Date: Thu, 17 Jun 2021 15:07:12 -0700
From: Lauren Weinstein <lauren@vortex.com>
Subject: Bombshell Report Finds Phone Network Encryption Was Deliberately
  Weakened

I've always assumed these algorithms were weakened. -L

https://www.vice.com/en/article/4avnan/bombshell-report-finds-phone-network-encryption-was-deliberately-weakened

------------------------------

Date: Sat, 19 Jun 2021 11:56:07 -0700
From: Rob Slade <rslade@gmail.com>
Subject: Metrics and integrity -- and media?

OK, this seems weird.

The UK is seeing a spike in cases, and is reporting that it is because of
the Delta variant.  Ontario is reporting that Delta is becoming the major
variant.  Other jurisdictions are reporting the same.  The Economist has a
chart which shows that Delta is two and a half times as infectious as the
original SARS-CoV-2.

For the most recent week for which detailed data is available, BC had a
little over a thousand new cases, and only 6% of those were Delta.  (About
90% of new cases were Alpha and Gamma, so the original strain is almost
non-existent.)

OK, BC is, and almost always has been, in a relatively good state during
the pandemic.  And BC has a high vaccination rate (for first doses).  But
supposedly single-shot protection against Delta is only 33%, so the
disparity doesn't seem to make sense.

And then I see yet another news report about how Delta is taking over in
the US.  And, buried in that story, they quote a doctor who is seeing a
surge in cases, and is *assuming* that it is because of Delta.  And I
recall that the error bars on that Economist chart were *huge.*

Is it possible that all of these "reports" of Delta taking over rely on the
"assumptions" of people who don't want to admit that a 43% vaccination rate
is not good enough for "herd immunity" and that too many people are sick of
taking any pandemic precautions and are just giving up?

------------------------------

Date: Thu, 17 Jun 2021 20:15:15 -0700
From: Lauren Weinstein <lauren@vortex.com>
Subject: Fake surveys?

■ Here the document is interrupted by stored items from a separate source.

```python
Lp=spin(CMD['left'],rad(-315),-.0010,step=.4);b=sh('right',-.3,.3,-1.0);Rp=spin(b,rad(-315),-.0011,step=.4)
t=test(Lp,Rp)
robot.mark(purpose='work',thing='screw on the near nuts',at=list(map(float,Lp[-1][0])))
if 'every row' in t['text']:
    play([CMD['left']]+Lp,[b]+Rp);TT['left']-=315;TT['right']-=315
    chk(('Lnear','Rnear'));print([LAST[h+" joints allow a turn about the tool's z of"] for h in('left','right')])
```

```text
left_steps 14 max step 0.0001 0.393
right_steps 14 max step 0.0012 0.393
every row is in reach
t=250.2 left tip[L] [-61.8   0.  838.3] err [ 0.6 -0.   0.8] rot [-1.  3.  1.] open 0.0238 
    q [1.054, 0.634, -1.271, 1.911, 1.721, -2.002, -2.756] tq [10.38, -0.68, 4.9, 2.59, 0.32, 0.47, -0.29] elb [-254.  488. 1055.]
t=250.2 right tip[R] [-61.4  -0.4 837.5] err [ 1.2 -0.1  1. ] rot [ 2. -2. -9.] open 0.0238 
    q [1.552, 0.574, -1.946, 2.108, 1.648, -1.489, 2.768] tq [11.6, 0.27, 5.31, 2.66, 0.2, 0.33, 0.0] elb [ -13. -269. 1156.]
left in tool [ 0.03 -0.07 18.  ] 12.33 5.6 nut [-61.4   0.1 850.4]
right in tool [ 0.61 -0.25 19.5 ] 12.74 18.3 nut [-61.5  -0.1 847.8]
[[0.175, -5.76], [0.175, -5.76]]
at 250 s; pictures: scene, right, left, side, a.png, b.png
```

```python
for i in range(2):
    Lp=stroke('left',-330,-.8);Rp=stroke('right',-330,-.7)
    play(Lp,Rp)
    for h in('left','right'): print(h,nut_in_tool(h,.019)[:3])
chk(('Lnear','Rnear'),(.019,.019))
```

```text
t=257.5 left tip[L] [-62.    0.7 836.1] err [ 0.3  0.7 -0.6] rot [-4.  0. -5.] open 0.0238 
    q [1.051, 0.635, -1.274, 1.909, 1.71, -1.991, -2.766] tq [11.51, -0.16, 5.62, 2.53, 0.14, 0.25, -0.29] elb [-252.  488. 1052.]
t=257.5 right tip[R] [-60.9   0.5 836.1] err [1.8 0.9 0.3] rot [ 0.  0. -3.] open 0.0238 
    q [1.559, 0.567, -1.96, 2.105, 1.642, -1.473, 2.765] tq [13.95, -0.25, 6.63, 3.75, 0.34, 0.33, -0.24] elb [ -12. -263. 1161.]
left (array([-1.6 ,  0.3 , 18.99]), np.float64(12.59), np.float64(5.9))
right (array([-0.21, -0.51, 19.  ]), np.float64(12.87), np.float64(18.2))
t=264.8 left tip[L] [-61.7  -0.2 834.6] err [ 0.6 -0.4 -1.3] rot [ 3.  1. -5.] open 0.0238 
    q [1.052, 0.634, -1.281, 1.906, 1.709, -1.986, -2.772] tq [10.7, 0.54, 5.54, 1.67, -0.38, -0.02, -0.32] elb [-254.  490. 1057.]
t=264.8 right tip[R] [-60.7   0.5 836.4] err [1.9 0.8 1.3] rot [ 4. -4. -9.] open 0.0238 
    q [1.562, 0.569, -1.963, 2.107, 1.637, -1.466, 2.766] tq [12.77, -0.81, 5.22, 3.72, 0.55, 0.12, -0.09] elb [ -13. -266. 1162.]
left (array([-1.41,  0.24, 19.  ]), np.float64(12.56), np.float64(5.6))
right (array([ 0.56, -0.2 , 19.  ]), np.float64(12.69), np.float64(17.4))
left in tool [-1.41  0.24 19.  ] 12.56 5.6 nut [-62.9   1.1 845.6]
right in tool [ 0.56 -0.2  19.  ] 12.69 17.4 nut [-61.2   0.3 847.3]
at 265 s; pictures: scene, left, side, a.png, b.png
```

Real surveys? Who knows?

It's hilarious (in a sick kind of way) that major firms still contract with
third parties to send out surveys that recipients have absolutely no way to
know are legit! Out of the blue you get a "FOO wants your feedback!" and
unless it references a specific transaction that you can recognize -- which
these usually don't -- there's no way to know if it's legit or a phishing
scam.

We've spent years trying to train users not to click on random
unauthenticated email links, but *major firms* still use these third party
survey firms in ways that make it impossible to respond safely given the
information at hand. And the persons who do respond under these conditions
may represent a seriously skewed sample set.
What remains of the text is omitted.